Auparavant, la formation doctrinale a souvent été dispensée à Londres, épicentre européen de la subversion islamiste. Selon le taliban présumé français arrêté au Pakistan, « de 80 à 100 autres Français » se seraient enrôlés dans les rangs talibans.

Des chiffres impossibles à vérifier. Par contre, on sait que plus de 10.000 volontaires ont fait le coup de feu aux côtés des moudjahidin afghans contre les Soviétiques.

Et que des milliers d’autres ont rejoint la milice de Kaboul après son accession au pouvoir en 1994.

D’autres encore se sont formés dans des camps islamistes hors d’Afghanistan, au Yémen notamment. L’ambassade de France à Sanaa doit régulièrement s’occuper du rapatriement de jeunes beurs expulsés par les autorités yéménites après un séjour un peu trop voyant dans les camps du nord du pays.

Quel est le profil de ces mercenaires français de la guerre sainte ? Il y a bien sûr quelques « Gaulois » convertis. C’est le cas de Lionel Dumont, lié au gang de Roubaix, responsable d’attaques sanglantes dans la région lilloise en 1996, qui s’est égaré en Bosnie.

Ceux-là sont souvent des petites frappes, zonant à la frontière du droit commun et du militantisme. La flamme révolutionnaire a transformé leur médiocre destin. En d’autres temps, ils se seraient enrôlés sous une bannière rouge. Les « talibans » américains, australiens ou d’autres pays du « premier Monde » doivent leur ressembler.

Mais la majorité des volontaires hexagonaux d’Afghanistan ont la double nationalité, française et algérienne, tunisienne ou marocaine. « Ce ne sont pas forcément des voyous, explique un spécialiste, ils sont aussi rarement issus de familles au tropisme islamiste.
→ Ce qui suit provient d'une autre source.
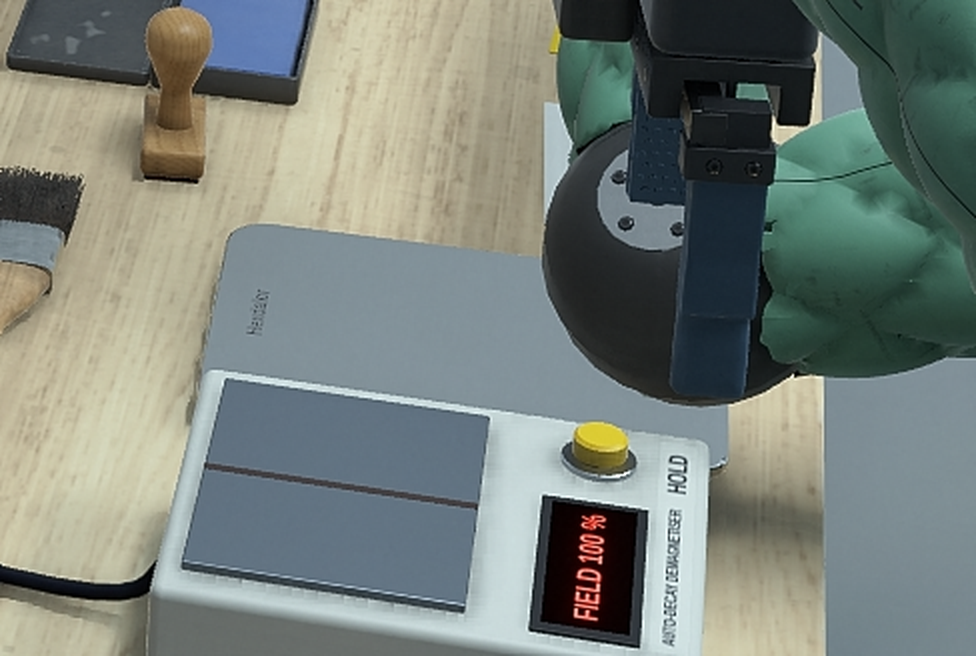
Au contraire, ils ont souvent été réislamisés récemment, souvent de manière superficielle ou caricaturale. » Parce que l’ascenseur social est tombé en panne. Ou parce que leur fameuse quête de sens s’est heurtée à la pâleur de leur quotidien, ils ont rejoint la grande famille des Afghans.

La grande peur des services occidentaux est désormais de voir la mauvaise partition de 1990 se rejouer autour de l’Afghanistan. A l’époque, le retrait soviétique avait donné le signal de l’éparpillement pour les « moudjahidin » étrangers, désormais désœuvrés.

On les avait retrouvés derrière les meurtres sanglants d’Alger ou les lâches attentats de Paris.
Aujourd’hui, les Américains viennent de donner un grand coup de pied dans la fourmilière afghane.

Sans parvenir à piéger tous les soldats de la « Légion étrangère » de Ben Laden. D’où le risque de voir les « Afghans » d’Occident revenir exercer de sinistres talents sur leur terre natale.